At the beginning, the car has potential energy = mgh. At the bottom, this potential has been converted into kinetic energy, 1/2mv^2.

1/2mv^2=mgh, or, 2mgh=mv^2.


During the loop, the car will undergo circular motion, where the net forces are equal to = (mv^2)/r. At the very top of the loop, the car will only feel two forces- normal force and the force of gravity.

So...

N + mg = mv^2/R

Subsititue 2mgh in for mv^2, which gives us

N + mg = 2mgh/R

N=2mgh/R - mg

N=(mg)(2h/R - 1)

Now, this is where I am not positive what I'm doing is legal- I rewrite normal as mg

mg = (mg)(2h/R-1)

1 = 2h/R - 1
2= 2h /R
2R=2h
r=h


Which would mean that the height only needs to be as tall as the radius of the loop? Am I to assume, then, that inertia is what carries the car through the rest of the loop? Or have I made a silly mistake?
I'm fairly positive you have made a silly mistake. I know the answer is 5/2R but i'm trying to figure out why.
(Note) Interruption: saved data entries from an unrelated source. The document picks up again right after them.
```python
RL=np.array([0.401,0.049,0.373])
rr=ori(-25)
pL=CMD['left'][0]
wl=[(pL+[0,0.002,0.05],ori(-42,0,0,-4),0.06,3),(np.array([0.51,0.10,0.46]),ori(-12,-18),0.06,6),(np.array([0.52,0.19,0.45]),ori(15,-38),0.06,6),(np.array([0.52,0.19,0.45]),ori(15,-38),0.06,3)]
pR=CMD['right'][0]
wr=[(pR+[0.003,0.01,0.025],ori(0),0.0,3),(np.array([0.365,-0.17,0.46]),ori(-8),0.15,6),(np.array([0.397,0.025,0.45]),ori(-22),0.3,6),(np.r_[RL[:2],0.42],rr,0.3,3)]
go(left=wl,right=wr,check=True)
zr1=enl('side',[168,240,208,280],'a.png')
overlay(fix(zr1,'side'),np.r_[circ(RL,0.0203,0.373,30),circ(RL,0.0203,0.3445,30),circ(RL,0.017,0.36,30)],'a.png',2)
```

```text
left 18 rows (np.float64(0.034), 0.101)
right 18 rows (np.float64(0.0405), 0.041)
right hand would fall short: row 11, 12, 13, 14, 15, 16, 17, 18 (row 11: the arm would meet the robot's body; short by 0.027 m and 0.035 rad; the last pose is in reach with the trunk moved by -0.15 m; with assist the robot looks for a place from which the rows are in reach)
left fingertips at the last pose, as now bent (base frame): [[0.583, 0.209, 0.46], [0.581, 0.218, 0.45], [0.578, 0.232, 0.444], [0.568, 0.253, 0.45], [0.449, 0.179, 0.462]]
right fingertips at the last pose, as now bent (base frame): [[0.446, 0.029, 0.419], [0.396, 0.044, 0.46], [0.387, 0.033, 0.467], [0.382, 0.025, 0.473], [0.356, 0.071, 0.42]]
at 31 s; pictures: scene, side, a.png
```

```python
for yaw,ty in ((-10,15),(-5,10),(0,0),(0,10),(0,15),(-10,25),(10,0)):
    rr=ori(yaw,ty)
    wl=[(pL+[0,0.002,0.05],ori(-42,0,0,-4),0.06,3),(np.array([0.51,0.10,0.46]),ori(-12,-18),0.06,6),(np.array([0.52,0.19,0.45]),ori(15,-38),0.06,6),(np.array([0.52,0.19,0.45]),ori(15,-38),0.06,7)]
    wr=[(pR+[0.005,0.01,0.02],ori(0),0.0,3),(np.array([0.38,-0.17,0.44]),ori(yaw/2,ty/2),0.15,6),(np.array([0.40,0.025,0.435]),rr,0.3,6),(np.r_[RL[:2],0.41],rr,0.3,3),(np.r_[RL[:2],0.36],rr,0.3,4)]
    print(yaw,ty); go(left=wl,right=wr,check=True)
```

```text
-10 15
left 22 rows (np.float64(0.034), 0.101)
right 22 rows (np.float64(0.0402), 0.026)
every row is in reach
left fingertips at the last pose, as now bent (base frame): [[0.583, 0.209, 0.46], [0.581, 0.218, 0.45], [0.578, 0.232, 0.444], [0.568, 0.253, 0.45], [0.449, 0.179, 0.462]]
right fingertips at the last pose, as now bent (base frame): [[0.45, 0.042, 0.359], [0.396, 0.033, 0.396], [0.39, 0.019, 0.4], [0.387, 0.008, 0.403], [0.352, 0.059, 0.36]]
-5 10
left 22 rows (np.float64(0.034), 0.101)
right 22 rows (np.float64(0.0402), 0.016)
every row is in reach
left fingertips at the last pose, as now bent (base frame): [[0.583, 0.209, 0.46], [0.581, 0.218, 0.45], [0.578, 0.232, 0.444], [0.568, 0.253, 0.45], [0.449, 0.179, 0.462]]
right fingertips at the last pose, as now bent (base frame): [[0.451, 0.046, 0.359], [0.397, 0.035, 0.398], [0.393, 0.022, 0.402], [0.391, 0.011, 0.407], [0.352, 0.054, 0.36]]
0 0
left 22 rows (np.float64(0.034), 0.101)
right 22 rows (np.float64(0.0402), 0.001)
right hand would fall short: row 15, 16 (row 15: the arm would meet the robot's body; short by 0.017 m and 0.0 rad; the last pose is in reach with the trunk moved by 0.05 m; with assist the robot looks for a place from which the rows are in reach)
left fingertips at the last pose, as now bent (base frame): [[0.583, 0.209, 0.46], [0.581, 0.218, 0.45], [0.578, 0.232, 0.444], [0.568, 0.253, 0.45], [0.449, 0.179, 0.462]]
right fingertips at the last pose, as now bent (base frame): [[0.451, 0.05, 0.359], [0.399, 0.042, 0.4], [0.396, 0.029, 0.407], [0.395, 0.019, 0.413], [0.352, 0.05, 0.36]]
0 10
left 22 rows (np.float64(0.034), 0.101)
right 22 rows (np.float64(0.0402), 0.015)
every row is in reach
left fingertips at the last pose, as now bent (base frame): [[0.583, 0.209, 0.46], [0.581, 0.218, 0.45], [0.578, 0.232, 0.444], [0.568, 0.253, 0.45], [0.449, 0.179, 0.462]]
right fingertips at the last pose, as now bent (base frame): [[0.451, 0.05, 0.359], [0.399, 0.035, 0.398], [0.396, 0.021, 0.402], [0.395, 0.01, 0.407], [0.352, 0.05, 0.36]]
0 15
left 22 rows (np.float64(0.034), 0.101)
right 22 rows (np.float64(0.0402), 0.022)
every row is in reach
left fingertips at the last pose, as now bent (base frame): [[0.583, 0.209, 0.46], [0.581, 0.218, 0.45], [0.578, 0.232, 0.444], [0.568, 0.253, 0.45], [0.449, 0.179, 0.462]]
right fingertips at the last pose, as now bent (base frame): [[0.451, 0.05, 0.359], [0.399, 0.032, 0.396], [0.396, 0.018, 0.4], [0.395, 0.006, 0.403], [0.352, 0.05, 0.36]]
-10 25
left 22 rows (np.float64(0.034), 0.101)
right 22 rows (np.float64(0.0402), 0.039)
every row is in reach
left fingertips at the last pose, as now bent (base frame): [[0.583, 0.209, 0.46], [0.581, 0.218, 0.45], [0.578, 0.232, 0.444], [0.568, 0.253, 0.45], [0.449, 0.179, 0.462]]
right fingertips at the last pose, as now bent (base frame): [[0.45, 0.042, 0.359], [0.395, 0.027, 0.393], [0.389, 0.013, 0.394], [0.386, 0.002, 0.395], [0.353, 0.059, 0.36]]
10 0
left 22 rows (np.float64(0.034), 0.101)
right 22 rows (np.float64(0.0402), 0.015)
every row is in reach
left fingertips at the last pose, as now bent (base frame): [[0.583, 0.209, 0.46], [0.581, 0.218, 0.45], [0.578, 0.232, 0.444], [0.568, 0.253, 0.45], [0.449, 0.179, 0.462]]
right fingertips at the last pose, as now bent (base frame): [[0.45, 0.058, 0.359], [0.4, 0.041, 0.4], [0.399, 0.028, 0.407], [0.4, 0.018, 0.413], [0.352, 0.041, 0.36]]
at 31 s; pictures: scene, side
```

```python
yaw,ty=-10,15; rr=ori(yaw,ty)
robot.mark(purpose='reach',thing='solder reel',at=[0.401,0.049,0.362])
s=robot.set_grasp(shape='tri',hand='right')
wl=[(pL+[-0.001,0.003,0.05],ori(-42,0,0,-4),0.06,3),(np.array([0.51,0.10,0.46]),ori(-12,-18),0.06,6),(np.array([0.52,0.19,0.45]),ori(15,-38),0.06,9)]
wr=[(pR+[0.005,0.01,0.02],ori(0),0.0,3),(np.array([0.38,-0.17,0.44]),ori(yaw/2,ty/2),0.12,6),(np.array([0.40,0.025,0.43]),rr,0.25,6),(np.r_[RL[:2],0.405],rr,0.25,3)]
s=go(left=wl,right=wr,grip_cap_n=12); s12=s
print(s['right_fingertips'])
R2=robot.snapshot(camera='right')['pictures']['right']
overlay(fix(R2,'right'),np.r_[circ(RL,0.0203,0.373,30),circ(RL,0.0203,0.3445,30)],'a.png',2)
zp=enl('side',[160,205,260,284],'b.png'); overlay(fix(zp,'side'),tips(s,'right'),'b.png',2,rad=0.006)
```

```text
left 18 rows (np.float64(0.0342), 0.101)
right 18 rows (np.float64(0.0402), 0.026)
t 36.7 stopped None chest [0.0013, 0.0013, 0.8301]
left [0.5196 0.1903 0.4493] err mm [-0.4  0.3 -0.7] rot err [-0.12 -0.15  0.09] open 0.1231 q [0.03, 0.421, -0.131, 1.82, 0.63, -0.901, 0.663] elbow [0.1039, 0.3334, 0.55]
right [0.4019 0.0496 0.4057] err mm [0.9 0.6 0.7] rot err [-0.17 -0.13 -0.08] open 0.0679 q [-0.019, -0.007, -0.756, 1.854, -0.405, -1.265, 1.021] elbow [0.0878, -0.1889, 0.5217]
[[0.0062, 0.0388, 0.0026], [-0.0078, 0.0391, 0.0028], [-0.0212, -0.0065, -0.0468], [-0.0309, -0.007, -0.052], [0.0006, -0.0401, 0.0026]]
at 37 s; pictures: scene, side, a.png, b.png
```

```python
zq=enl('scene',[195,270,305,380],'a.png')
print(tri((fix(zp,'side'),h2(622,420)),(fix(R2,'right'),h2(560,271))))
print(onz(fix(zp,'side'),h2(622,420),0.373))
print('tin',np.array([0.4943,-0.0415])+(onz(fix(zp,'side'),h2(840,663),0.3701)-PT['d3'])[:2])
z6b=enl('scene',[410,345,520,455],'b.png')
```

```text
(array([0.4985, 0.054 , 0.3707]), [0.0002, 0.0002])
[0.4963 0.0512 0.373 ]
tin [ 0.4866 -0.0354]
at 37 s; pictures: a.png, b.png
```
The answer is not just R. If the height was only half of the loop, do you actually think it would make it though the whole loop?? doubt it.
 
At the very top of the loop, the car will only feel two forces- normal force and the force of gravity.

So...

N + mg = mv^2/R


Or have I made a silly mistake?
what is the N in this equation?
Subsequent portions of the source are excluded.